Foram quatro anos onde o golpismo foi alçado à condição de política institucional. Onde as estruturas do Estado brasileiro foram aparelhadas por grupos de extrema direita cheios de tentáculos que vão de setores do empresariado ao fundamentalismo religioso, do agronegócio anti-ecologista até a casta militar. Todos sedentos por um golpe. O auge desse golpismo foi o ataque terrorista às sedes dos três poderes.

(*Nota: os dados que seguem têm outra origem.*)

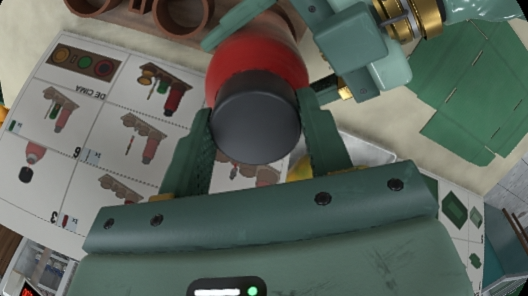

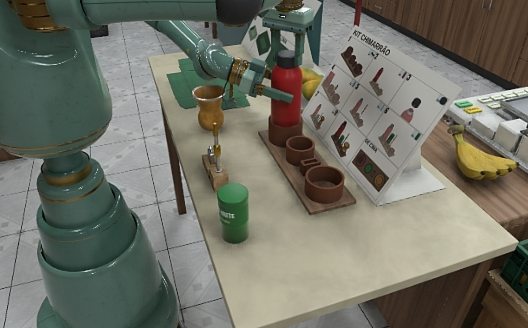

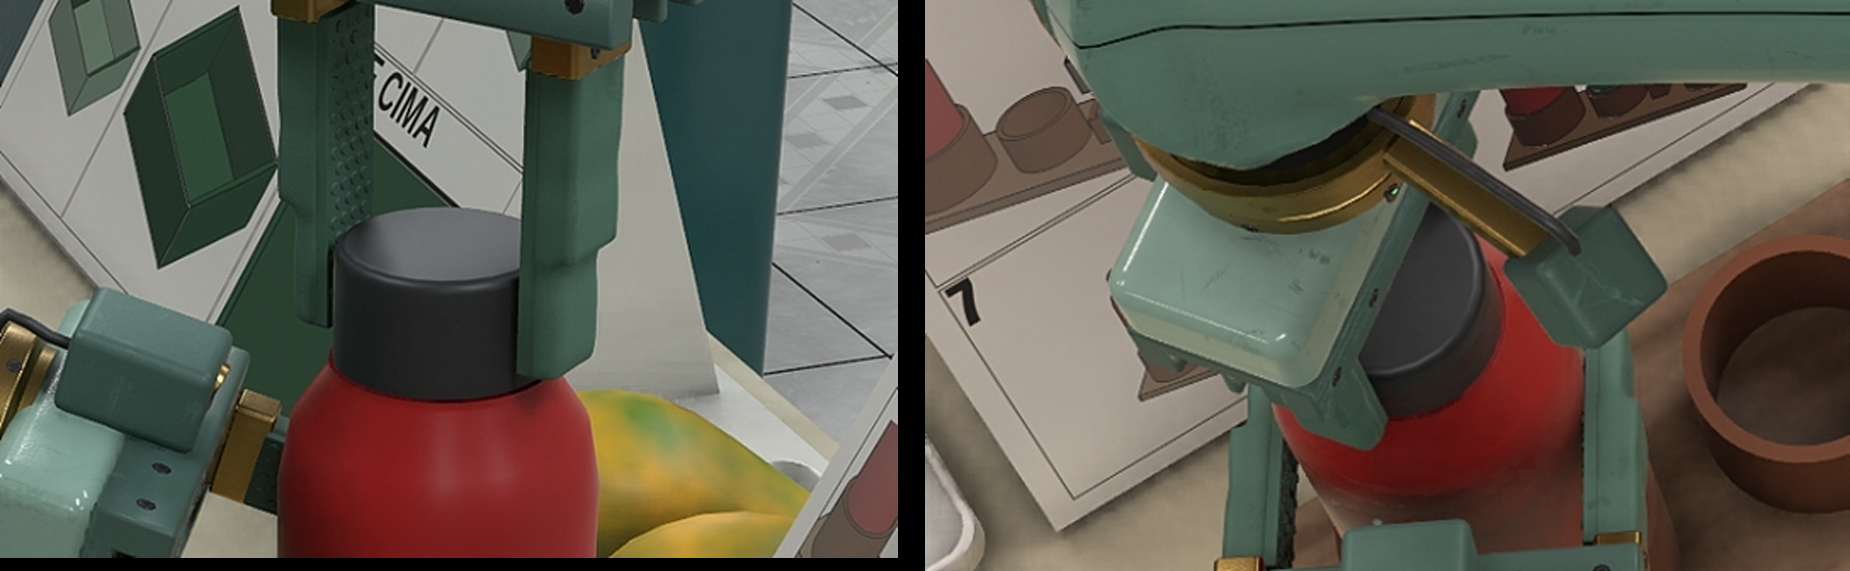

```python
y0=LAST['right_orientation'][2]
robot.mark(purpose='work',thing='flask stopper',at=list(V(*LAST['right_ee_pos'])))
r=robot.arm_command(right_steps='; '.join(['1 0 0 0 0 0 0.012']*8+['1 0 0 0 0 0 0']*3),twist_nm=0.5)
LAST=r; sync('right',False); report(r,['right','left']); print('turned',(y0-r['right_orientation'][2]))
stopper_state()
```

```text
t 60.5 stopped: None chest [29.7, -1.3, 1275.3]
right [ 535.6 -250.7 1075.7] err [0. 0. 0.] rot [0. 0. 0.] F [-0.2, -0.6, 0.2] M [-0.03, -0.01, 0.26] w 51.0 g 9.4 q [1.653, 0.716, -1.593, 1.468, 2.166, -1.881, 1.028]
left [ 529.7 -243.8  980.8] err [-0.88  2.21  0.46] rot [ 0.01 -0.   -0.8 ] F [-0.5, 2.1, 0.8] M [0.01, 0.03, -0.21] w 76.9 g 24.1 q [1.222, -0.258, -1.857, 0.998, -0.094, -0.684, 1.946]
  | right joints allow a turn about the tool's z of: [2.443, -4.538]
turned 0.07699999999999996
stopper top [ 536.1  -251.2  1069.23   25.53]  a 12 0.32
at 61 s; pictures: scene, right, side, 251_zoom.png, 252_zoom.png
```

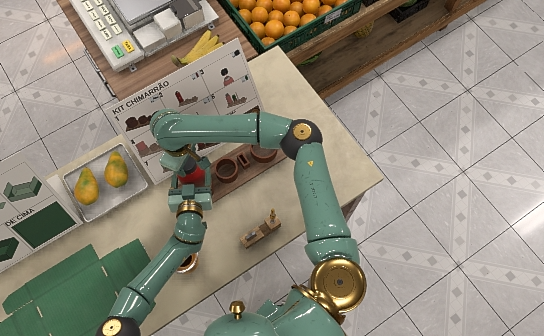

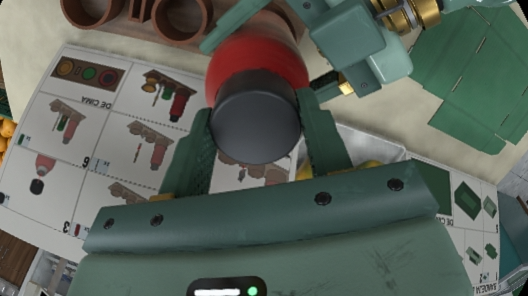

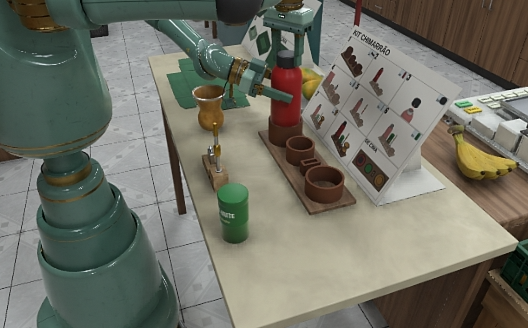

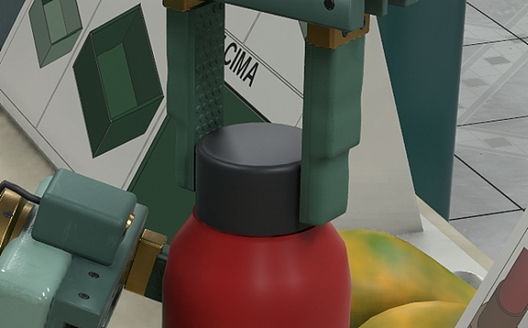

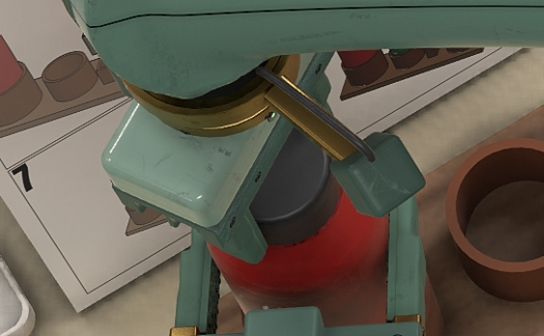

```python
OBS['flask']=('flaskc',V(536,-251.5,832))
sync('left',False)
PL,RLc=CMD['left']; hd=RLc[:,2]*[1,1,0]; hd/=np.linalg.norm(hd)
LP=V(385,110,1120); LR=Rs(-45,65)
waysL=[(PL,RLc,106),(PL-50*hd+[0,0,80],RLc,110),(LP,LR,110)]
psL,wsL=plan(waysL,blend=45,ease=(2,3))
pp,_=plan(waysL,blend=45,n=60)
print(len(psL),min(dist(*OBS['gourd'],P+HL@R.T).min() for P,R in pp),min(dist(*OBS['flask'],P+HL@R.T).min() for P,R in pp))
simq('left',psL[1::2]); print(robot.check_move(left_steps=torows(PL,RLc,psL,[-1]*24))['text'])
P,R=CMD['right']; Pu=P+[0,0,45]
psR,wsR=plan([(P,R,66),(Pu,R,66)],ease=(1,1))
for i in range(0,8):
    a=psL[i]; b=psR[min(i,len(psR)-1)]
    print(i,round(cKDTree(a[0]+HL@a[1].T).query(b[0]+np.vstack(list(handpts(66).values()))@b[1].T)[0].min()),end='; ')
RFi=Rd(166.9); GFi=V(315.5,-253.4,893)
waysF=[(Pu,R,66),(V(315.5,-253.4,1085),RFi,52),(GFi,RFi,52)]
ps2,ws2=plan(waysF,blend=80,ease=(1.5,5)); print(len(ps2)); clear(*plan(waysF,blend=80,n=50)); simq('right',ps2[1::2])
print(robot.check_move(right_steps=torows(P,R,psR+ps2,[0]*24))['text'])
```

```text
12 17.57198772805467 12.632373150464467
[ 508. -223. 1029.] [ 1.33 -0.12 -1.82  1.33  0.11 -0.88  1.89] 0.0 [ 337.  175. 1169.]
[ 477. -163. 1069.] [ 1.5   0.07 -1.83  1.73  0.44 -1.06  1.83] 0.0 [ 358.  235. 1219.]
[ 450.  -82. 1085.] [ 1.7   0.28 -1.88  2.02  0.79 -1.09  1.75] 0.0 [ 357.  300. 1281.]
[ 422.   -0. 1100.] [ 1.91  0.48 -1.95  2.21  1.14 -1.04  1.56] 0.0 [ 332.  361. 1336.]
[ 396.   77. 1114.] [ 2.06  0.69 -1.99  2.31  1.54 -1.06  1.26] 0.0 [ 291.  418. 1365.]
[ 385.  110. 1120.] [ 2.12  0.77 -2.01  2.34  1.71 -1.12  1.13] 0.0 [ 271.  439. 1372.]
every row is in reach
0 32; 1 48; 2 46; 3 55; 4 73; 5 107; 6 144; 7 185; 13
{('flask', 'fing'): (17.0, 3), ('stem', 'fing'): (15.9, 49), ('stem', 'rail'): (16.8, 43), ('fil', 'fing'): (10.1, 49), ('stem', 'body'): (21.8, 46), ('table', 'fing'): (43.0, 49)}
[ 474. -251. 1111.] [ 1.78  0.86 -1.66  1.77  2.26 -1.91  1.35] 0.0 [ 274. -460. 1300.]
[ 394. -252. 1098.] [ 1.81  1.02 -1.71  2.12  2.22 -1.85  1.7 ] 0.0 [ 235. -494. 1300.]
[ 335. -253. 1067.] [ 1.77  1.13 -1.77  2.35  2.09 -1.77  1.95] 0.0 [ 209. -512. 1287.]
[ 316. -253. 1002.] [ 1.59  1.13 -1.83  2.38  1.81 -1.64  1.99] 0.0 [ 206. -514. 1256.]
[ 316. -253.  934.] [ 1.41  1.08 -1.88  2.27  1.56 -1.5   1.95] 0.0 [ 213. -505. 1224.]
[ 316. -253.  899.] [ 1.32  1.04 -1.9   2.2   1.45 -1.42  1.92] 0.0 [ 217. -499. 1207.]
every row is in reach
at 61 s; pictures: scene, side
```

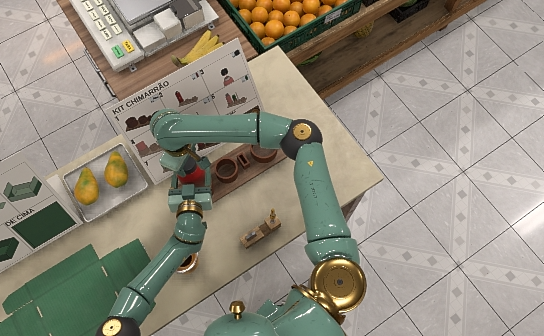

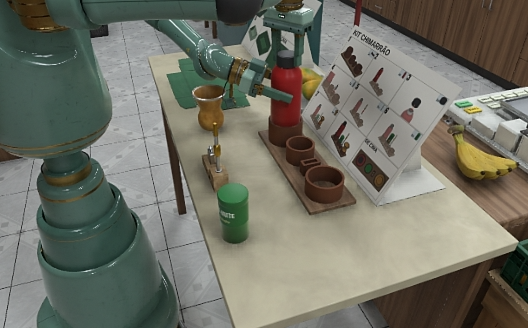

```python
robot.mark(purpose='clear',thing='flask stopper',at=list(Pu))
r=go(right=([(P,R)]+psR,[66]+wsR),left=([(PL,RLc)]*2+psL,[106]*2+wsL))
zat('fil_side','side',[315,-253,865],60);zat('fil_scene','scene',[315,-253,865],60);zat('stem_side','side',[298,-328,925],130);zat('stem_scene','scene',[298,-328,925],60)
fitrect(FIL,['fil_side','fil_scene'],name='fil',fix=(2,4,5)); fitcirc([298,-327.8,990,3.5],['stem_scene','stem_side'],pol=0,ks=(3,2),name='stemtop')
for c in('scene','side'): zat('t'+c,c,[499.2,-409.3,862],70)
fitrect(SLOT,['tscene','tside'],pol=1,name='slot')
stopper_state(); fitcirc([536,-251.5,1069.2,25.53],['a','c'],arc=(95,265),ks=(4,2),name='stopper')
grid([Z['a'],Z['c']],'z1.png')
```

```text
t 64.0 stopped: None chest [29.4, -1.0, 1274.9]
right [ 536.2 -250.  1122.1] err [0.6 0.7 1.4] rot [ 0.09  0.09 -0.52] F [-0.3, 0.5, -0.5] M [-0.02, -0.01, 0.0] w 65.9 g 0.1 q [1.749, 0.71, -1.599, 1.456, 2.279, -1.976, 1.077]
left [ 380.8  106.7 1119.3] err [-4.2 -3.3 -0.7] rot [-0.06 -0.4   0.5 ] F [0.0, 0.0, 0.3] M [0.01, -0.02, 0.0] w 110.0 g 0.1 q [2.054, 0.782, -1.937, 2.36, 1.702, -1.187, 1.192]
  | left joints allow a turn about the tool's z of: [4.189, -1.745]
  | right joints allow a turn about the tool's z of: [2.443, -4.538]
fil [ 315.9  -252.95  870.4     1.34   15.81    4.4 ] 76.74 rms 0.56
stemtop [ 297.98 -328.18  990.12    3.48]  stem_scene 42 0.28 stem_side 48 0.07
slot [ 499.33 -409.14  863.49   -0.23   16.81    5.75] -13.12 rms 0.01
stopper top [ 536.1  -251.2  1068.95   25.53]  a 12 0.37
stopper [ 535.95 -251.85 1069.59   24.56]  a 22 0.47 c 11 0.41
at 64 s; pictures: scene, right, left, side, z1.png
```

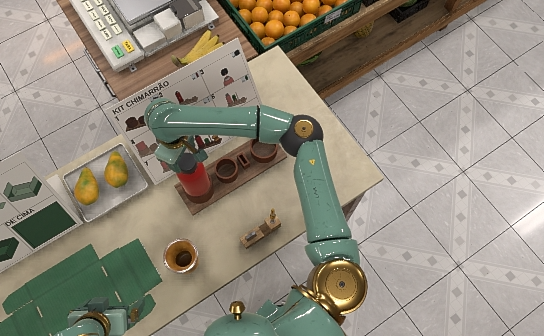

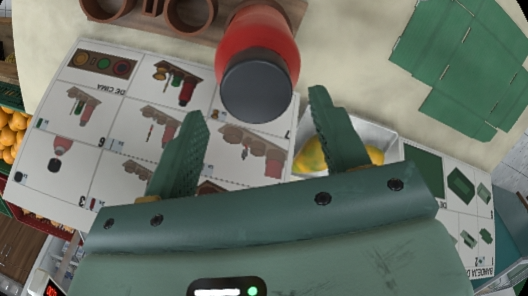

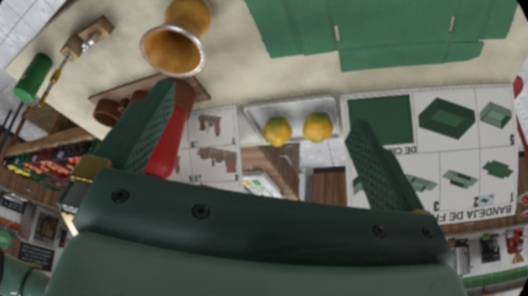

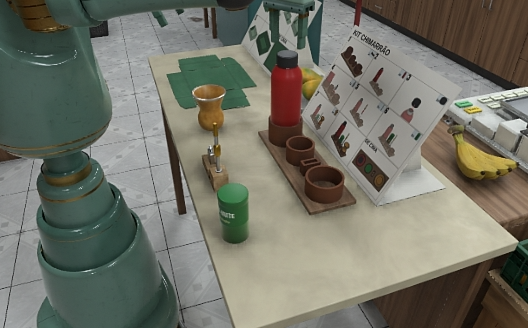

Os eventos ocorridos no último dia 08 de janeiro foram corretamente caracterizados pelo presidente Luís Inácio Lula da Silva como a tentativa inicial de um golpe de Estado. Um golpe de Estado que não se concretizou, principalmente, pela enérgica ação dos setores democráticos do Estado e da sociedade brasileira. Uma ação que deve ser continuada até que todos os envolvidos sejam criminalizados. Afinal, o que tem se revelado é que tais ações não foram obras apenas da senhora sexagenária acusada de tráfico de drogas em Tubarão (SC), do assassino foragido da polícia de Novo Progresso (PA), do agressor de mulheres de Águas Claras (DF), ou da fascista do relho de Santa Maria (RS).

Assim como o Golpe Civil-Militar de 1964 (e os sequestros, assassinatos, estupros e desaparecimentos que se seguiram ao longo de vinte e um anos), essa nova tentativa de golpe de Estado, ao que tudo indica, também foi uma ação coordenada, com comando único e liderada por agentes civis e militares. Porém, diferentemente do que ocorreu no pós-Ditadura Civil-Militar, dessa vez a saída não pode ser um pacto onde os crimes sejam “jogados para debaixo do tapete”. Para que a frágil democracia brasileira sobreviva e se fortaleça só existe uma saída: nenhuma anistia para quem não aceita a democracia.

(*) Leonardo da Rocha Botega, que escreve regularmente no site, é formado em História e mestre em Integração Latino-Americana pela UFSM, Doutor em História pela UFRGS e Professor do Colégio Politécnico da UFSM. É também autor do livro “Quando a independência faz a união: Brasil, Argentina e a Questão Cubana (1959-1964).